Zoning request is scaled down

9/4/2003
BY MIKE JONES
BLADE STAFF WRITER

The Vin Devers auto dealership has agreed to withdraw its request to rezone to commercial 2 acres on Skelly Road across from its business on Monroe Street, if the Sylvania City Council lets it use the property to store vehicles.

The storage is needed in conjunction with the proposed expansion of Devers' business, which will include a new showroom on Monroe Street on the property of the former Rentner Lumber Co.

Although the special-use permit needed for the use of the land would keep it zoned residential, it could only be used for that purpose if Devers left the site.

The proposal did little to mollify neighbors from the Corey Meadow subdivision in Sylvania Township south of the planned expansion.

Homeowners complained to a council committee that changing the use of the now-undeveloped property on Skelly would cause problems with drainage, increased traffic, and lower property values.

The vacant lumberyard is already zoned for commercial use.

Most residents have no complaints about the site, which is becoming weathered and dilapidated, becoming a dealership for luxury cars.

Their complaint is with rezoning the acreage to the west that runs to Skelly behind other Monroe Street businesses.

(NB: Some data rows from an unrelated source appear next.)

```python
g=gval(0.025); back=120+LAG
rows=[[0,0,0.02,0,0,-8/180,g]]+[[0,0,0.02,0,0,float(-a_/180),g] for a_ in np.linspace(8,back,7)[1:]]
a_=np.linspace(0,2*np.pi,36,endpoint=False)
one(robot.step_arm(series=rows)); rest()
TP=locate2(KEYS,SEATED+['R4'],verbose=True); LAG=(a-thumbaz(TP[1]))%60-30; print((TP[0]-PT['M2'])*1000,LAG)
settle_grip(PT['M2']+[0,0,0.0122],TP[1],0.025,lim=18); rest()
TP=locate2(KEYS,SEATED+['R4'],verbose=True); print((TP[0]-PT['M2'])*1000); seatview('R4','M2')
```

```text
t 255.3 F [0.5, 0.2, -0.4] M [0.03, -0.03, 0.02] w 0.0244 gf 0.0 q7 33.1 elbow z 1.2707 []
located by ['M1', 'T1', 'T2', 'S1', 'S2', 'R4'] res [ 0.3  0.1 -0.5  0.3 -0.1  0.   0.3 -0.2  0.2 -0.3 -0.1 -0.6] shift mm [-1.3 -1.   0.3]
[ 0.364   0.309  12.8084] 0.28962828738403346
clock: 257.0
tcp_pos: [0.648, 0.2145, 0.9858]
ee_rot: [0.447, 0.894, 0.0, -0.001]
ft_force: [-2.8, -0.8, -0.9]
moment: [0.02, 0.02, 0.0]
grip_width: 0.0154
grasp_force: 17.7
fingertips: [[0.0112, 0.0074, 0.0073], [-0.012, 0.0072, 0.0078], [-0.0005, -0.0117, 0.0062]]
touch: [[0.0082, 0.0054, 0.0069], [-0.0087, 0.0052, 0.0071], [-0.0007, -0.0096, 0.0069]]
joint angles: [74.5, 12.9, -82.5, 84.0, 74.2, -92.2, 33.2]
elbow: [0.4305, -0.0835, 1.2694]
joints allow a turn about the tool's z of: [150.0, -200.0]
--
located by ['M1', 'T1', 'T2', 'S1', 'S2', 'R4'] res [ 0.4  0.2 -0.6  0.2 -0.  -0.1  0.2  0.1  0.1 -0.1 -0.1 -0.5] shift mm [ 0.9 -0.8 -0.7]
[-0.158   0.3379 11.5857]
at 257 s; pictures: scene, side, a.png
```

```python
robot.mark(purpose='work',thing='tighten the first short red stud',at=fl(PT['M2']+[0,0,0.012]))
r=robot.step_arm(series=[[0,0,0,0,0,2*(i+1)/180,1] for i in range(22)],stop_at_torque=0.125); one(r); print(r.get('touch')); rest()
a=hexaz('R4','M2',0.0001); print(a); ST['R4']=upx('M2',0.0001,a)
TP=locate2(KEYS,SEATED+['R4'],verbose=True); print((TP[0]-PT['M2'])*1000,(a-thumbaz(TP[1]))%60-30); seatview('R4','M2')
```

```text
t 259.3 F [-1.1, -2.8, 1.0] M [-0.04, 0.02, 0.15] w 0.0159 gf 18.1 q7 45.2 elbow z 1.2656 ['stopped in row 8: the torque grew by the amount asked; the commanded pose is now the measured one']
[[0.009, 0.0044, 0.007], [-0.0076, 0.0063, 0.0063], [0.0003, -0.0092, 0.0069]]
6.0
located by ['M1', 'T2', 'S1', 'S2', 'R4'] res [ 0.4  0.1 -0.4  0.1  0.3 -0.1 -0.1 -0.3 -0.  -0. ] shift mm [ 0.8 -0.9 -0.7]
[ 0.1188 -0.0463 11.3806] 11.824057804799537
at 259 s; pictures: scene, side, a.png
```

Dick Moses, a Sylvania Township trustee, said the property owners should be given some time to study the request for a special-use permit which, he said, they first learned of before the committee's meeting early last month.

He said the city and township have made progress in working together recently, and that he fears this conflict could become, “a backward step from our sense of community.''

Barbara Sears, chairman of the city's zoning and annexation committee, noted that the City Council could have approved the recommendation of the zoning commission to change the property to commercial, but instead, is concerned that the township neighborhood's interests be considered.

Dealership representatives responded to some complaints of potential noise by saying there would be silent paging of employees, although there would probably be some audible paging necessary for customers during business hours.

Directional overhead lights will be installed to reduce illumination in the neighborhood and there will be no overnight deliveries of autos, council members were told.

One of the most repeated concerns is what neighbors say will be car-haulers driving into the area and customers taking demonstration rides on Corey Meadows streets.

Mr. Moses said homeowners have suggested the possibility of making Skelly one-way onto Monroe Street to stop trucks and customers from entering the subdivision or blocking off Skelly where it enters the neighborhood.

He said that blocking off the street might pose a problem for emergency vehicles, although a nearby fire station would have almost equal access to the neighborhood from Whiteford Road, rather than coming off Monroe Street.

A committee hearing is scheduled later this month, after which a recommendation likely will be forwarded to the Sylvania City Council's committee-of-the-whole.

A final decision will be made by the City Council.